Japanese is, in itself, a language full of culture, not to mention haikus , origami , ikebana , Japanese illustrations, ceremonies and religions. Currently, there are many ways to approach it through blogs such as Gambateando (by Peruvian Roberto Galarza), with videos that help you with pronunciation and in books such as Japanese in vignettes , by Spanish Marc Bernabé.

There are different ways to study Japanese. Left: book with conventional method. Right: cover of the book Japanese in vignettes , by Marc Bernabé.


teach japanese

Professor Ana Takahashi during a Japanese class at APJ. (Photo: Javier García Wong Kit)

Ana Takahashi is a Japanese teacher at the Peruvian Japanese Association and believes that manga, anime and J-pop, as well as the internet, help students learn more about nihongo and learn it faster. “A Japanese student who is not interested in these topics will be at a disadvantage compared to his or her classmates,” he says, pointing out that to understand a language you have to understand its culture.

Traveling to Japan is another recommendation he makes for those who want to master the language.

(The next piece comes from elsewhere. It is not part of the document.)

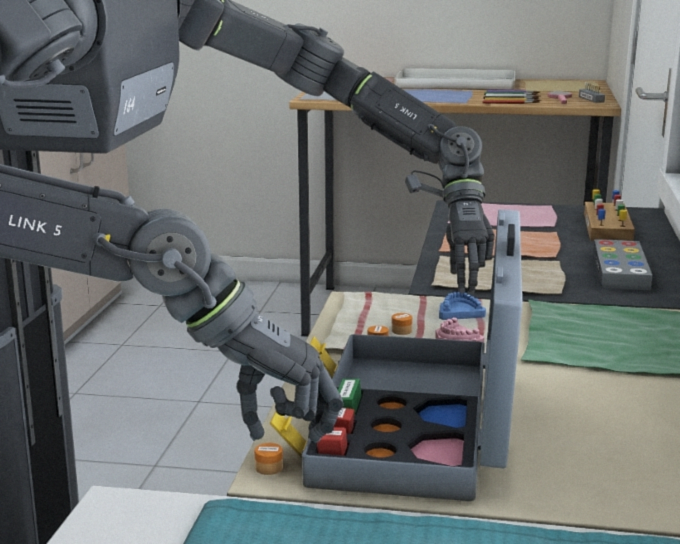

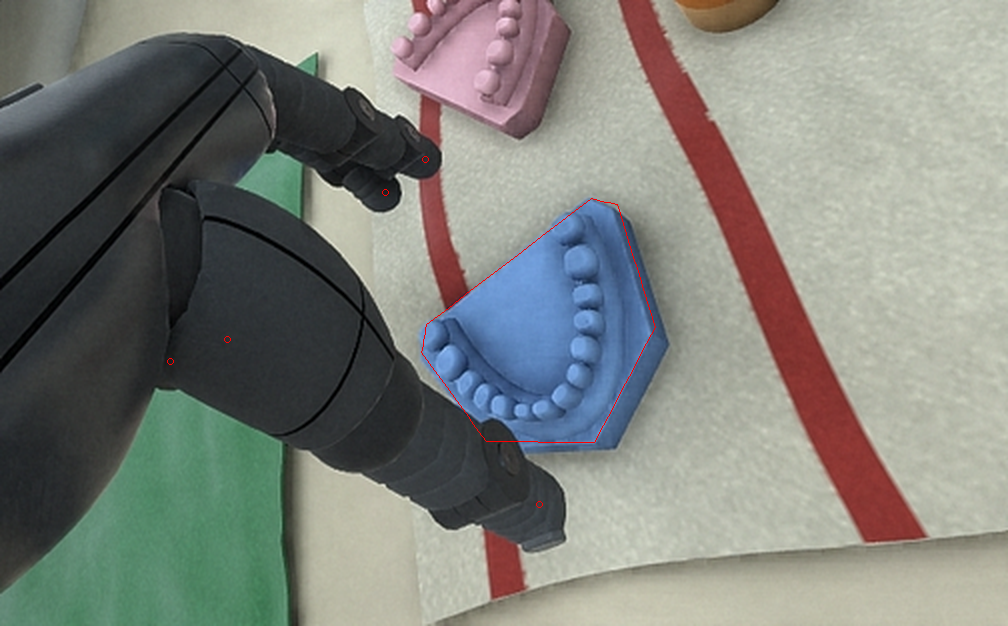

Being a tourist is not the same as living in the country, studying and working. With the latter, you get to know more about the idiosyncrasies of the Japanese, in aspects such as punctuality and the labor relationship. “You have to live the language,” he says. Therefore, in class he always makes the students talk. From the lowest level, all classes are in Japanese.

“Sometimes we go out in groups and practice real situations on the street,” says sensei Ana, who shares aspects of life in Japan with her students as part of her classes. He teaches them, for example, what a furuhon'ya is, a chain of second-hand book stores that abound in that country. “They have up to seven floors and you can find manga collections at a good price.” Living the language is spreading that enthusiasm for a country in which they never stop dreaming.

© 2016 Javier Garcia Wong-Kit

Japanese languages Peru
About the Author

Javier García Wong-Kit is a journalist, professor, and director of Otros Tiempos magazine. Author of Tentaciones narrativas (Redactum, 2014) and De mis cuarenta (ebook, 2021), he writes for Kaikan, the magazine of the Japanese Peruvian Association.